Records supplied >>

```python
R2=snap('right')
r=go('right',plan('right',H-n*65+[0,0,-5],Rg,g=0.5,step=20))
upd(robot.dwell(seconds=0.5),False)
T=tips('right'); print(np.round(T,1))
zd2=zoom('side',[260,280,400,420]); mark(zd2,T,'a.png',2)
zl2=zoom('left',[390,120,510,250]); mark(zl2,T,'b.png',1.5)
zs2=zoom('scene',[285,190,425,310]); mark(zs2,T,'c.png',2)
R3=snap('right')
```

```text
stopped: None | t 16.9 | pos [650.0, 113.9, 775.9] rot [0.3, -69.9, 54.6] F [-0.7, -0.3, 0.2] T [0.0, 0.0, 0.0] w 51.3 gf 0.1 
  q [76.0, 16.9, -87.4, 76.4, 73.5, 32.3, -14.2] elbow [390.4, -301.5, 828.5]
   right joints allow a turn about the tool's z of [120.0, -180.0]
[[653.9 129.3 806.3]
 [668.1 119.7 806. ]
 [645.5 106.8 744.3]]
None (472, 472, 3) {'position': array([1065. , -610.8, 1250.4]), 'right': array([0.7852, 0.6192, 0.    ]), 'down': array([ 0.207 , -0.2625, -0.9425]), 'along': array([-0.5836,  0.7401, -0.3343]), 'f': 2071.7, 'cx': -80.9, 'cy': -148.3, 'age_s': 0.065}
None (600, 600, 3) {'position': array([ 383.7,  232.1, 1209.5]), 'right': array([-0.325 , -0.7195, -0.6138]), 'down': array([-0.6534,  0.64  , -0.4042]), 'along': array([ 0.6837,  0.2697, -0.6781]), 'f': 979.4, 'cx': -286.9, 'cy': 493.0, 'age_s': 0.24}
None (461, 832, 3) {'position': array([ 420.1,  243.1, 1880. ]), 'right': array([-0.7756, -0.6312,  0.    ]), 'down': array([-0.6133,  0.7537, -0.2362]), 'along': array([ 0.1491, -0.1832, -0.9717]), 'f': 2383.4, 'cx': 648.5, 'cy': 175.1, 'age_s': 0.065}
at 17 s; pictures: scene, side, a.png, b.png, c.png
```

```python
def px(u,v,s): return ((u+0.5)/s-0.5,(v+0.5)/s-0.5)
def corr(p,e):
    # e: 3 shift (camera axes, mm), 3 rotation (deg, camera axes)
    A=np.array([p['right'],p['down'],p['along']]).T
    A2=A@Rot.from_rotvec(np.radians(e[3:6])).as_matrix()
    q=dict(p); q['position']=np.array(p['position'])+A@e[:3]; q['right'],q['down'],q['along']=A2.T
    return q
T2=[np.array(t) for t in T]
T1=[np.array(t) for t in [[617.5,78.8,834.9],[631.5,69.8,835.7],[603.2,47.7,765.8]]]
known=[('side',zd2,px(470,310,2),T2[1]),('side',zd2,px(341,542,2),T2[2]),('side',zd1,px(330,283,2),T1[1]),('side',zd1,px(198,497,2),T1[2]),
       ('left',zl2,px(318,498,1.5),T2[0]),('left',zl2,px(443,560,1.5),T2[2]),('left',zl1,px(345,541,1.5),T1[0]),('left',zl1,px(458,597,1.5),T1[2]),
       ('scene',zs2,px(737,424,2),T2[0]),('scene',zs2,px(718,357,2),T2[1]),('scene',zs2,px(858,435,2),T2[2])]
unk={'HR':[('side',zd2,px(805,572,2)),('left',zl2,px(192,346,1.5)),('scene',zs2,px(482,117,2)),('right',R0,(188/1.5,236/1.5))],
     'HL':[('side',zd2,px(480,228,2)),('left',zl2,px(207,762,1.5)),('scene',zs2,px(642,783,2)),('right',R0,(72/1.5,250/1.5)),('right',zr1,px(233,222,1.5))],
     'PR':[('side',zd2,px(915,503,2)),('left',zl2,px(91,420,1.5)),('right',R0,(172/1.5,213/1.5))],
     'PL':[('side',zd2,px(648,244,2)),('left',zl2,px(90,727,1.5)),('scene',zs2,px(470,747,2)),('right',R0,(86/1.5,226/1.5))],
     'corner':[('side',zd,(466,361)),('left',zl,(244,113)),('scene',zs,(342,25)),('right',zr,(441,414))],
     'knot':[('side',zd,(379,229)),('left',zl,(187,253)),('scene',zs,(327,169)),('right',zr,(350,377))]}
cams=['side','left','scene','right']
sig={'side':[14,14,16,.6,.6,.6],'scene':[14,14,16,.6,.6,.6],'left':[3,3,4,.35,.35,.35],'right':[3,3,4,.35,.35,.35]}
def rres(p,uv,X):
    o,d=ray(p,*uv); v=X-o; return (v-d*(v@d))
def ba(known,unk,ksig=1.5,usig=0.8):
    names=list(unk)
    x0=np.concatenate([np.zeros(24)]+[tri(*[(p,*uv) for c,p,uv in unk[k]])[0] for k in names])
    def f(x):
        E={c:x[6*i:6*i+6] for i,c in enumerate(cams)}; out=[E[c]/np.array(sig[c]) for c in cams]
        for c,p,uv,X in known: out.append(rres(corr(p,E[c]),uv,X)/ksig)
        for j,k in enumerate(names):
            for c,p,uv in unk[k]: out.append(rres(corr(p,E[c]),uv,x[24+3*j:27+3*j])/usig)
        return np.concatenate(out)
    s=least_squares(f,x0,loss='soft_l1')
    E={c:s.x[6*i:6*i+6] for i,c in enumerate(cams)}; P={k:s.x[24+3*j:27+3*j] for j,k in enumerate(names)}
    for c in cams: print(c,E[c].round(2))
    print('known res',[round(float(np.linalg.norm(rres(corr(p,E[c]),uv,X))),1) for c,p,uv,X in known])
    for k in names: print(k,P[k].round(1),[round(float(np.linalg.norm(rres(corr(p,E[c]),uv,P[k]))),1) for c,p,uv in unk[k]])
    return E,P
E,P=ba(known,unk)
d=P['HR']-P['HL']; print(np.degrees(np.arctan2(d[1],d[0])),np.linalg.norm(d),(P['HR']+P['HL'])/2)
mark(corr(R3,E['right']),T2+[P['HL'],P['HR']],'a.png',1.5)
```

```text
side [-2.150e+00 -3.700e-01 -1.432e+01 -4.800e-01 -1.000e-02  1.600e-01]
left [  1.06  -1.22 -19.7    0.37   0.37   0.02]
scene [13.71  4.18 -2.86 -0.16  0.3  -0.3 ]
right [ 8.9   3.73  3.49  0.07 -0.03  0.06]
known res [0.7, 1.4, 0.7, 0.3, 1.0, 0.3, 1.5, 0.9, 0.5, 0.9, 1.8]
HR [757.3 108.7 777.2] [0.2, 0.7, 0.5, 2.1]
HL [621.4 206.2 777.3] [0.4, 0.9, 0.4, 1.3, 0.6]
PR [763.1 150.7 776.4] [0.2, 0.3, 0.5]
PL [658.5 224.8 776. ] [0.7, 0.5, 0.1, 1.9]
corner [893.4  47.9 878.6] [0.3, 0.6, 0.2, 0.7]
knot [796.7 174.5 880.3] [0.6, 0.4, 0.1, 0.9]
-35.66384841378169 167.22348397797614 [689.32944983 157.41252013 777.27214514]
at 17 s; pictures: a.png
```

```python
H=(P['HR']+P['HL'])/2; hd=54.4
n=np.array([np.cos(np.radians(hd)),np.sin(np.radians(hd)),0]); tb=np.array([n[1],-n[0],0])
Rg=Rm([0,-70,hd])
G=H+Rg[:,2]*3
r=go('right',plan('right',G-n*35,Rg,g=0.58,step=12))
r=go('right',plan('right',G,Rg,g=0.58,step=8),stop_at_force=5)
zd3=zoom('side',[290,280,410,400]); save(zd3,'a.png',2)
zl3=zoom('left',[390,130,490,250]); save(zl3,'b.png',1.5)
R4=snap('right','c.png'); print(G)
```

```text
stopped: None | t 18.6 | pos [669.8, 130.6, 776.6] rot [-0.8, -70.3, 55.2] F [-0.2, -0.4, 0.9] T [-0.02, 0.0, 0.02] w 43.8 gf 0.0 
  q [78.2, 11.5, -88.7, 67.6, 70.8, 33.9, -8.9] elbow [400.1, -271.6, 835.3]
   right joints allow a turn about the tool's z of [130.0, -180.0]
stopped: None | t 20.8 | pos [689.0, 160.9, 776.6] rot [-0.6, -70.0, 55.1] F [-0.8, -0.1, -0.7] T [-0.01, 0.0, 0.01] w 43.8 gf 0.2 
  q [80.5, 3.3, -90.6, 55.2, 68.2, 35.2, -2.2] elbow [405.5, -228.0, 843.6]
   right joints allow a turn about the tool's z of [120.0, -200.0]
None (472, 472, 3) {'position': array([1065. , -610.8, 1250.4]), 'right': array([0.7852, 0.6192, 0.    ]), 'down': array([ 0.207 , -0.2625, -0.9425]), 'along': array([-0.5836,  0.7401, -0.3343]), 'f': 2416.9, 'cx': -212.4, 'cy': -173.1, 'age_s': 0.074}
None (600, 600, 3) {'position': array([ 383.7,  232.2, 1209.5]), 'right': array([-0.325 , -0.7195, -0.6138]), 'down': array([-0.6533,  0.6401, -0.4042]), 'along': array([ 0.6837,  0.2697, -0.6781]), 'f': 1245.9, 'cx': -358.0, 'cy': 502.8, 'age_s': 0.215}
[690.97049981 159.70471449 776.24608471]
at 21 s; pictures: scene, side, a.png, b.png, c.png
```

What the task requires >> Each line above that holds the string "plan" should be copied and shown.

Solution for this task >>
r=go('right',plan('right',H-n*65+[0,0,-5],Rg,g=0.5,step=20))
r=go('right',plan('right',G-n*35,Rg,g=0.58,step=12))
r=go('right',plan('right',G,Rg,g=0.58,step=8),stop_at_force=5)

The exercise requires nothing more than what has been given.